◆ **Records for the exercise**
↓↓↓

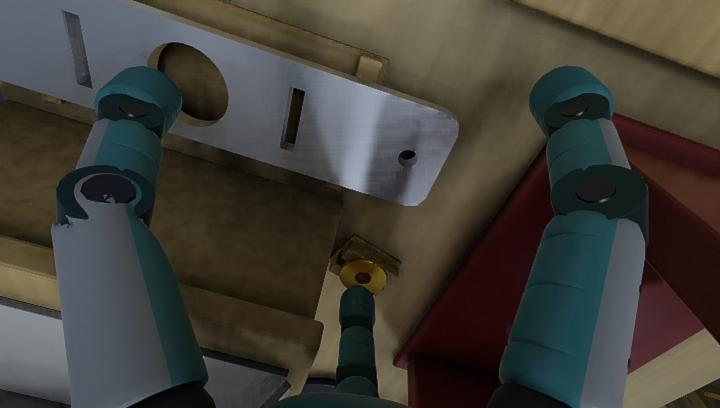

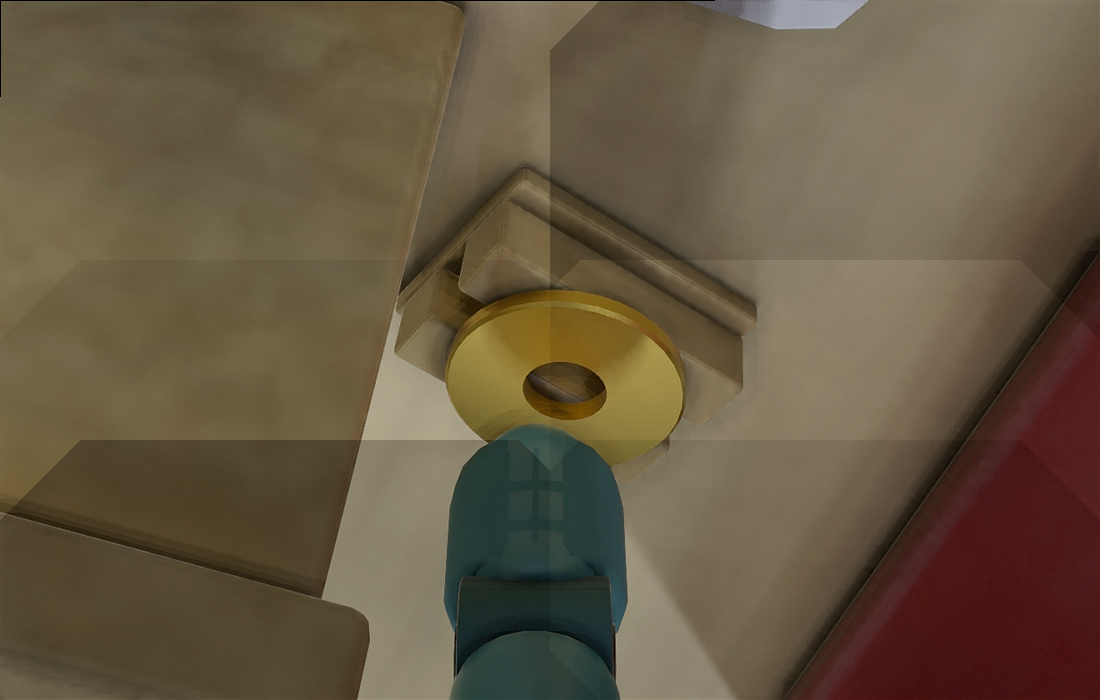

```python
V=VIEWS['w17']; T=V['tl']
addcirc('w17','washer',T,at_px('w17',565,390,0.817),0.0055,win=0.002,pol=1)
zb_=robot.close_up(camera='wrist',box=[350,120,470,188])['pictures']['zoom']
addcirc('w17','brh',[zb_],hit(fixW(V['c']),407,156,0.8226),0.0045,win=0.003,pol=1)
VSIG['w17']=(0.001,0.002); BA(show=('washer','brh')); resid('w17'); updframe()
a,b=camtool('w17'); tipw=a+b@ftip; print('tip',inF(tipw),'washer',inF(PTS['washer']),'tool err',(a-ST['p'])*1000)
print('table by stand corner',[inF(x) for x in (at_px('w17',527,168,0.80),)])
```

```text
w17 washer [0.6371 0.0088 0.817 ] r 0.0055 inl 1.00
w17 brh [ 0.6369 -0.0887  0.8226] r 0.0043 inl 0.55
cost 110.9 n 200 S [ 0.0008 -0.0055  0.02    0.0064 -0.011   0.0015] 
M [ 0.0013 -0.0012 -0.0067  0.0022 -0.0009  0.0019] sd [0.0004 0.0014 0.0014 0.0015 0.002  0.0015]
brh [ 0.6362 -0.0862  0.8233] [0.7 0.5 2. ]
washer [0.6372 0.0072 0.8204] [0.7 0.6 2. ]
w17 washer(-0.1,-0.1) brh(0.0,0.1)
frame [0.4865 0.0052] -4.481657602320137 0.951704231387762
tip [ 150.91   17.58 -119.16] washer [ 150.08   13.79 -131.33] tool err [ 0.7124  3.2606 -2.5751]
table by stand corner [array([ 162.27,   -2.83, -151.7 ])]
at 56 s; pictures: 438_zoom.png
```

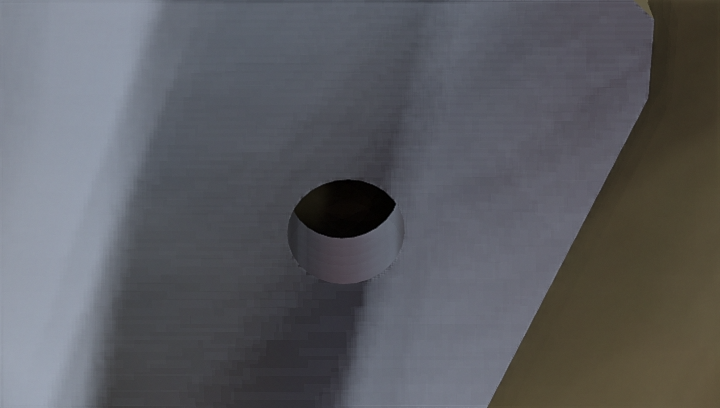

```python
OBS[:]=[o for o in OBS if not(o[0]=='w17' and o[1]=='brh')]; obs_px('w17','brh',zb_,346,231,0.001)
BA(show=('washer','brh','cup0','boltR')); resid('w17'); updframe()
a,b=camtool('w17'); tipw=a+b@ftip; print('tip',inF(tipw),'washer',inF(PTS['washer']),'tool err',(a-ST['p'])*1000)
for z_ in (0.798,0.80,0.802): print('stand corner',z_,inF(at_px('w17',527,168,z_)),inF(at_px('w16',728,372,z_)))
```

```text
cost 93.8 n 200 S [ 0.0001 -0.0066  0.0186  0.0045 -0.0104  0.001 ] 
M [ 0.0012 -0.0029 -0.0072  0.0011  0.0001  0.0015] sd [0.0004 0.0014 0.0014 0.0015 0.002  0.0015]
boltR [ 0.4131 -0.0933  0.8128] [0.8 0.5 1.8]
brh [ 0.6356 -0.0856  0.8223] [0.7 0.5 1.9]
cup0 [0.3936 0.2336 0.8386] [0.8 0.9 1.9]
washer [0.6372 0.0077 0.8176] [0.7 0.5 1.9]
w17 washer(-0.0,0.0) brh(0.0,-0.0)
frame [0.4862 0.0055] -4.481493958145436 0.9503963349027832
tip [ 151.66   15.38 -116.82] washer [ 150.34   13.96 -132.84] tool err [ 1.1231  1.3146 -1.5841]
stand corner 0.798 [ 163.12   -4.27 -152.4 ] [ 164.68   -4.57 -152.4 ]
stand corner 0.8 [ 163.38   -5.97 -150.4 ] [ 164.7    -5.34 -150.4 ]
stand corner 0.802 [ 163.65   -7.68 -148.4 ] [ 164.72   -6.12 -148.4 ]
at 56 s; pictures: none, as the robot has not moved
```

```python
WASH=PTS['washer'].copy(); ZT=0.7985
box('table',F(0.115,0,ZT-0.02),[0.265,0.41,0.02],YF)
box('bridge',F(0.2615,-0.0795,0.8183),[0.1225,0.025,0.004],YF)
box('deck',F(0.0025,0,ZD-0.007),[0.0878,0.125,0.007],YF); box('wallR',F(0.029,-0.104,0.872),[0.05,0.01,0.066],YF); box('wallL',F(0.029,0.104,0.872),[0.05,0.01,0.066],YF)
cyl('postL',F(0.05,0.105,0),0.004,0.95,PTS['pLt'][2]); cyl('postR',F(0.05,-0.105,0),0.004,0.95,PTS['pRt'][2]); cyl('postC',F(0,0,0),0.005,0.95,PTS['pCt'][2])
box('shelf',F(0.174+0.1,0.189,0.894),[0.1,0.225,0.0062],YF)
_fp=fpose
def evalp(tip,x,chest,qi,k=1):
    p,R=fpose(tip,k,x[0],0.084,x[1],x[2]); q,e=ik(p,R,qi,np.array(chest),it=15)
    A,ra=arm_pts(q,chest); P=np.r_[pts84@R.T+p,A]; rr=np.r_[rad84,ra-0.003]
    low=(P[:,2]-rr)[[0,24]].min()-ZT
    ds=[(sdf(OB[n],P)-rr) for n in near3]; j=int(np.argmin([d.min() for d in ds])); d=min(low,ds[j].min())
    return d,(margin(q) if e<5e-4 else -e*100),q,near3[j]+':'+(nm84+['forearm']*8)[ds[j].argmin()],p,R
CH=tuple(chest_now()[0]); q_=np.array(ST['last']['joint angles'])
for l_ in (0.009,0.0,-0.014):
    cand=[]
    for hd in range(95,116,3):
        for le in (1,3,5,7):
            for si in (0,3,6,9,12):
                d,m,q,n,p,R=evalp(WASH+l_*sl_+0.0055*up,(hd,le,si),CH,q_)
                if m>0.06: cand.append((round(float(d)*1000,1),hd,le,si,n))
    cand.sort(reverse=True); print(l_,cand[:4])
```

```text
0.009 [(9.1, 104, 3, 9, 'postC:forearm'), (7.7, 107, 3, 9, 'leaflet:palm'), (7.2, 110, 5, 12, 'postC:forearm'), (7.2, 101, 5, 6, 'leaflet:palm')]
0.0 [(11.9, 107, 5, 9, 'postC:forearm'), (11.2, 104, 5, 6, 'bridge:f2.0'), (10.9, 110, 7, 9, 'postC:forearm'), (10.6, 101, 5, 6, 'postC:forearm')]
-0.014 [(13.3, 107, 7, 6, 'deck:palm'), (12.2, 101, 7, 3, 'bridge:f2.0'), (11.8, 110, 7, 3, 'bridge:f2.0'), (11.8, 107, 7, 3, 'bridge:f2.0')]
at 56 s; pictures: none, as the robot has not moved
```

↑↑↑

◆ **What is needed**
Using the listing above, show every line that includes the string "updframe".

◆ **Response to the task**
VSIG['w17']=(0.001,0.002); BA(show=('washer','brh')); resid('w17'); updframe()
BA(show=('washer','brh','cup0','boltR')); resid('w17'); updframe()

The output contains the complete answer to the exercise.